The story of the media's complicity in the impeachment drama is more complicated. Historical ignorance, cynicism, self-importance, conformism, gullibility, careerism, hypocrisy, pride, and assorted other human frailties contributed in varying degrees to what Maslin calls the "breathless, baseless news coverage" of the time. History has judged and will judge some media participants more severely than others. Those who unprofessionally suppressed crucial pieces of evidence -- including the independent Resolution Trust Corporation report that exonerated the Clintons over Whitewater as early as 1995 -- will bear a heavy burden.

Near the top of the list for condemnation will be the multinational media conglomerate run by Rupert Murdoch, including the Weekly Standard, the New York Post, and (in conjunction with Roger Ailes) Fox News. Even before the Lewinsky story broke, Murdoch's outlets remorselessly hyped malevolent stories about the Clintons -- from Whitewater to Travelgate -- even after they were proven to be false. In 1998 and 1999, their slanted coverage of the impeachment drama performed a singular disservice to the truth. They have never corrected their numerous false reports, let alone apologized for them. Yet the Murdoch empire is now flourishing. Thanks to Bush administration rulings, its control over an increasingly concentrated and centralized media is likely to grow.

Slowly but surely, most recently with the publication of "The Clinton Wars," historical facts have changed the prevailing wisdom of the chattering classes about the impeachment of Bill Clinton. Historical research, now recognized as accurate, has made the journalists' original accounts look tendentious and often false. In the battle begun in 1998 between historians and journalists over the facts of the case and the legitimacy of impeachment, the historians have won.
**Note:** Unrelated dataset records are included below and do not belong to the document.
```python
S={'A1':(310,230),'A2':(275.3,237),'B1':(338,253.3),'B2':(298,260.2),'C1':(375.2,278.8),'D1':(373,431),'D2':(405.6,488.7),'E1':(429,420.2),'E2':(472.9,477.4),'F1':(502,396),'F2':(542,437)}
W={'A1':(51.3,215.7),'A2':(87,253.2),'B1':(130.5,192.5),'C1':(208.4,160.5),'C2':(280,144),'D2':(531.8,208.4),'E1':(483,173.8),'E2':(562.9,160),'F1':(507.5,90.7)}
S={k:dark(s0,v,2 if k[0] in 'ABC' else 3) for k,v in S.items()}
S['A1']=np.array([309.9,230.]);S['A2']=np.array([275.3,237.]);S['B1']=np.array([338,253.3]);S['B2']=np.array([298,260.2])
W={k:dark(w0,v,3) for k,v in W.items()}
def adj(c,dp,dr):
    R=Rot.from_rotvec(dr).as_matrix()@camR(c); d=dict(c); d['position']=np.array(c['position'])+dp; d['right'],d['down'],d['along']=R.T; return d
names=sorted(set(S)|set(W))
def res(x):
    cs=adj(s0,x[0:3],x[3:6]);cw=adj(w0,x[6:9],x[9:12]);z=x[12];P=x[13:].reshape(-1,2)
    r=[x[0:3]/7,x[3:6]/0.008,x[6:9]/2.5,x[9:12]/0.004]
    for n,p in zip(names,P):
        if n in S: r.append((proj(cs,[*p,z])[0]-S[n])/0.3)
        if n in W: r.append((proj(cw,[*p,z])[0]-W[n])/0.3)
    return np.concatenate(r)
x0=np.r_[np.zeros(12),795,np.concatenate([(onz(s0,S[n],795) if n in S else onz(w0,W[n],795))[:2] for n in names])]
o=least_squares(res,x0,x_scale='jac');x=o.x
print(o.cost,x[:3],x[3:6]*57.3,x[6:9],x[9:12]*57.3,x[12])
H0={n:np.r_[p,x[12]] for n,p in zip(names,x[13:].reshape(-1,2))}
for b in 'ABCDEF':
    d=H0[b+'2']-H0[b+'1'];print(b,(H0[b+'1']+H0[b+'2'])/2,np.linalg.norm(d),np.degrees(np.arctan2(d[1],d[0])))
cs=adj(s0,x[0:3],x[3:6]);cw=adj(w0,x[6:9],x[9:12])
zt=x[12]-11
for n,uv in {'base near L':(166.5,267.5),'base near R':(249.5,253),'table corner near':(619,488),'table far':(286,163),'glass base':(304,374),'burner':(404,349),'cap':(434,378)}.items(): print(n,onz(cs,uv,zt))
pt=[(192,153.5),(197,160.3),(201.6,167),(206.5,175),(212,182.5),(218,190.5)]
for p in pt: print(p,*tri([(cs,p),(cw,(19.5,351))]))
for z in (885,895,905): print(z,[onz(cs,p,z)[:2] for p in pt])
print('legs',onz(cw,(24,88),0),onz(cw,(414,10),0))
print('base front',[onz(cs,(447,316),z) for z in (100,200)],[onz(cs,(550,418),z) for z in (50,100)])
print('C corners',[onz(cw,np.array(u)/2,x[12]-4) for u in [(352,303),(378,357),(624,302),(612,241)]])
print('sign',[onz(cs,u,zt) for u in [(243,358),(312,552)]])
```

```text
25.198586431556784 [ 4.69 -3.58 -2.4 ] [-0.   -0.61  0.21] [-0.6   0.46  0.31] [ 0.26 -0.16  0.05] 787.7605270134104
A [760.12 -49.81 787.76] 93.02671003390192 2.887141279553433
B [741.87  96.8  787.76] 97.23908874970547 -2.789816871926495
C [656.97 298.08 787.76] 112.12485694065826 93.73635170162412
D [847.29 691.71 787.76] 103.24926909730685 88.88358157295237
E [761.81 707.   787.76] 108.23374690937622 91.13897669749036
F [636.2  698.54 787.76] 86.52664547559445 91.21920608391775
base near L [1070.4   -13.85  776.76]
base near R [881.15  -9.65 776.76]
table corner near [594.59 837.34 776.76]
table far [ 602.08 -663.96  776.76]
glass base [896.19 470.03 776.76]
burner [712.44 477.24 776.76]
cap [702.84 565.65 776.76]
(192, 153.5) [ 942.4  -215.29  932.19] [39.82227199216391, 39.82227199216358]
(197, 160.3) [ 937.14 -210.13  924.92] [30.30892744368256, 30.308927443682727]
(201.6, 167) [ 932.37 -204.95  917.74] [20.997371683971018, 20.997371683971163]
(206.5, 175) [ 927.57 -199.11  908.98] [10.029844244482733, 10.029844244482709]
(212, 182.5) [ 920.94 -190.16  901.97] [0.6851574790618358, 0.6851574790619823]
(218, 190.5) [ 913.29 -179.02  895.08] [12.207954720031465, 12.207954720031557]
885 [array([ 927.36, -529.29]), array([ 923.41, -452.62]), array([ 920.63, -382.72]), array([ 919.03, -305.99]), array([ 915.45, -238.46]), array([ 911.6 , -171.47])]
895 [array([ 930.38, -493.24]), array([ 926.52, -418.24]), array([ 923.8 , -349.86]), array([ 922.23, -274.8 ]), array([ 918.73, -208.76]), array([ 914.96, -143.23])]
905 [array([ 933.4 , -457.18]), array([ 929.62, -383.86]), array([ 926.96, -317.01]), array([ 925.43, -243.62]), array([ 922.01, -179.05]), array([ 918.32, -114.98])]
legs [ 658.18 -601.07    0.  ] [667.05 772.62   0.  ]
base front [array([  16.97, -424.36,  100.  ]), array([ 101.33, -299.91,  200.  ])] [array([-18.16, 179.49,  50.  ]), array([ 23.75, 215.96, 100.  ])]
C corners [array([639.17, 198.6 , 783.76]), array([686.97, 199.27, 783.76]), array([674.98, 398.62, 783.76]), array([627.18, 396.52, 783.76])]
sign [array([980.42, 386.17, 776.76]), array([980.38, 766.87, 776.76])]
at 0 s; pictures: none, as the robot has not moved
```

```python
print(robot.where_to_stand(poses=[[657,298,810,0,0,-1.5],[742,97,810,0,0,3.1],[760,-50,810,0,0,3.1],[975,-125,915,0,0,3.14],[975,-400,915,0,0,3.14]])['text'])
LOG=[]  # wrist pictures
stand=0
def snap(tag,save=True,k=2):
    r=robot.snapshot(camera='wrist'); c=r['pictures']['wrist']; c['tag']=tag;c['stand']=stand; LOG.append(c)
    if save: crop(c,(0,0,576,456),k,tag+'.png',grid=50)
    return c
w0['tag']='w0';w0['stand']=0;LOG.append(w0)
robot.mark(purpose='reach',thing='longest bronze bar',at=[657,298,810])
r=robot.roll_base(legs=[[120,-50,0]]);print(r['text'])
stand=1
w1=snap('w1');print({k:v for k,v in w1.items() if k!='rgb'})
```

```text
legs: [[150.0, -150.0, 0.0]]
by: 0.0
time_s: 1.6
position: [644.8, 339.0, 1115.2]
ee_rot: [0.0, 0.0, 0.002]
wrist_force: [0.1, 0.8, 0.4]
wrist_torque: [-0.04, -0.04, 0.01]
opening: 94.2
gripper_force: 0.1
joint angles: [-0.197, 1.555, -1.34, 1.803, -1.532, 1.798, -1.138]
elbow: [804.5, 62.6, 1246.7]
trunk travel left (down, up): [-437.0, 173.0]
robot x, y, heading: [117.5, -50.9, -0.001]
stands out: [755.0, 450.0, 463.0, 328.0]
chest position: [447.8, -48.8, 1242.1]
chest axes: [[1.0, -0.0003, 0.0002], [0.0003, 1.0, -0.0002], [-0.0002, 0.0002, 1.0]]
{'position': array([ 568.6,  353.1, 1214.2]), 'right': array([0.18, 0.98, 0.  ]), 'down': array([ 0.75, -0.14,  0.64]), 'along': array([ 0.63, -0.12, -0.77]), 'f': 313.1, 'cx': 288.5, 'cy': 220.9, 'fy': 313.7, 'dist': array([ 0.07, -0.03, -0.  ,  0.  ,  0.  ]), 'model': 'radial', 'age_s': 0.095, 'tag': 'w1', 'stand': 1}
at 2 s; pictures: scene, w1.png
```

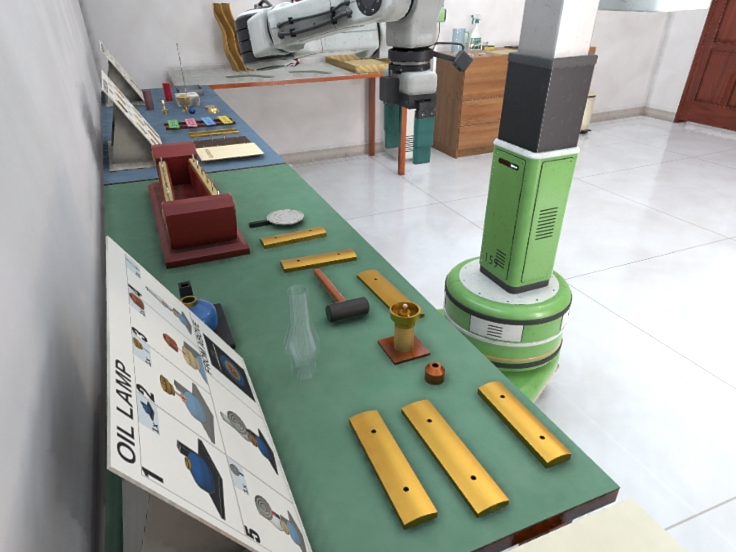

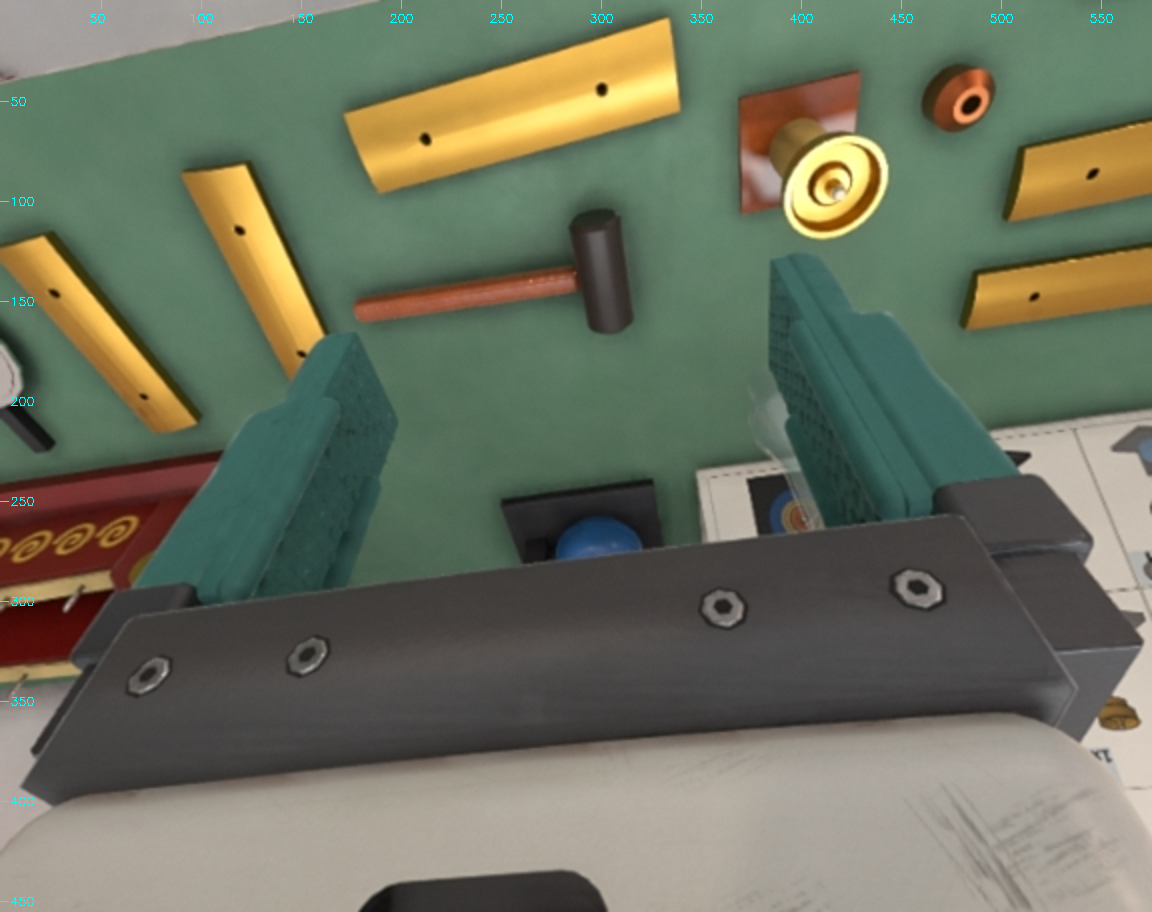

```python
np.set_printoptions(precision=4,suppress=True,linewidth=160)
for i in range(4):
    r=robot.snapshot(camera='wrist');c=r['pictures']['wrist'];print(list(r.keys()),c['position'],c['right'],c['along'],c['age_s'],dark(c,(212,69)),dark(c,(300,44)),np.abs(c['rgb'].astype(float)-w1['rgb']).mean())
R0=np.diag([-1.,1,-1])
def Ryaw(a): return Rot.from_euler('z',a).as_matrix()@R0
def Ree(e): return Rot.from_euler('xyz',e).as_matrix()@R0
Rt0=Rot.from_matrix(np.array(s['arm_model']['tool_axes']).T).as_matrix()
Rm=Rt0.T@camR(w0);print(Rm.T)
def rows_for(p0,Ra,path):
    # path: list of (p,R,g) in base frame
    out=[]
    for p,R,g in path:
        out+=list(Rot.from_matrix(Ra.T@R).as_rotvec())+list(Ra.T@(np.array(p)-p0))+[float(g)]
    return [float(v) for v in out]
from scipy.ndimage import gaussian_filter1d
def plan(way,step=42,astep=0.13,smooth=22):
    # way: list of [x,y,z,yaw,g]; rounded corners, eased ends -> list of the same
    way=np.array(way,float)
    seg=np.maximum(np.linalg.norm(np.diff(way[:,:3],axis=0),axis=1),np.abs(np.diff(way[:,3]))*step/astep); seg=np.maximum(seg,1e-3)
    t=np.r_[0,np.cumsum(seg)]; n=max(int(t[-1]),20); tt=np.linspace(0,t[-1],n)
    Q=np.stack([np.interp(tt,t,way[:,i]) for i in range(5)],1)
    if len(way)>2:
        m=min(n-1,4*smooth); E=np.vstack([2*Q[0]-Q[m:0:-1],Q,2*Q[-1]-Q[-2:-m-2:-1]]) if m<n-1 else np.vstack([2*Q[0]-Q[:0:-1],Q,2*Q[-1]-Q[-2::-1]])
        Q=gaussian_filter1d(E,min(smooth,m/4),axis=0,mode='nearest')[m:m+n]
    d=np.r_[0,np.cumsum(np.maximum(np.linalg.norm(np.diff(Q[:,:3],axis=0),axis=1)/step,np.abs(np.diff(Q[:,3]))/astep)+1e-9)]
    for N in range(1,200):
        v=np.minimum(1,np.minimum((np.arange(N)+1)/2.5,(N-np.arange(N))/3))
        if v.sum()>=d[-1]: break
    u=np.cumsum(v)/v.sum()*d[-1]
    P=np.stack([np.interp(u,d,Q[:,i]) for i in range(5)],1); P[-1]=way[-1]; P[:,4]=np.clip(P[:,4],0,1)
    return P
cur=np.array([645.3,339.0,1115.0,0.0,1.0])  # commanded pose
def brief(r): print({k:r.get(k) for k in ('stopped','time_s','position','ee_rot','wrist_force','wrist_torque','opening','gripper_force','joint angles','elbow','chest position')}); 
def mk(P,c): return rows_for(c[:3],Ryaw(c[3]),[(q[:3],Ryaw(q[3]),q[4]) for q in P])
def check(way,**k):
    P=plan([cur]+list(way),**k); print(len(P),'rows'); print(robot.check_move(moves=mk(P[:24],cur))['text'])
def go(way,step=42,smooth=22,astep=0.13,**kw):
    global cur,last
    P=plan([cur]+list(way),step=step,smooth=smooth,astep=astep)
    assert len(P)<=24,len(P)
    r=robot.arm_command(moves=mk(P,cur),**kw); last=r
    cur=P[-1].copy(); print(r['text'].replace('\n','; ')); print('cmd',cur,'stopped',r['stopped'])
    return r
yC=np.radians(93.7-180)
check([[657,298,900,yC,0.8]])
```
But the journalists' insistence that we all put the matter to rest is itself a continuation of the partisanship and hopelessly confused logic that drove the impeachment effort in the first place. That insistence amounts to amnesty for abuses against the Constitution, some of which were committed by persons who now help to run the country, and who are utterly unapologetic for what they did. It is less a pardon than a willful act of forgetting that lets the guilty off the hook -- and that leaves them and their rackets, unchallenged, in power.

Abraham Lincoln once remarked that none of us can escape history. That includes those who conceived, aided and abetted the unconstitutional impeachment of Bill Clinton. The trouble is, many of those people are still very much with us, have been amply rewarded for their crimes, and continue to wield extraordinary power. History will condemn the rest of us if we do not now, at last, hold them accountable for what they did.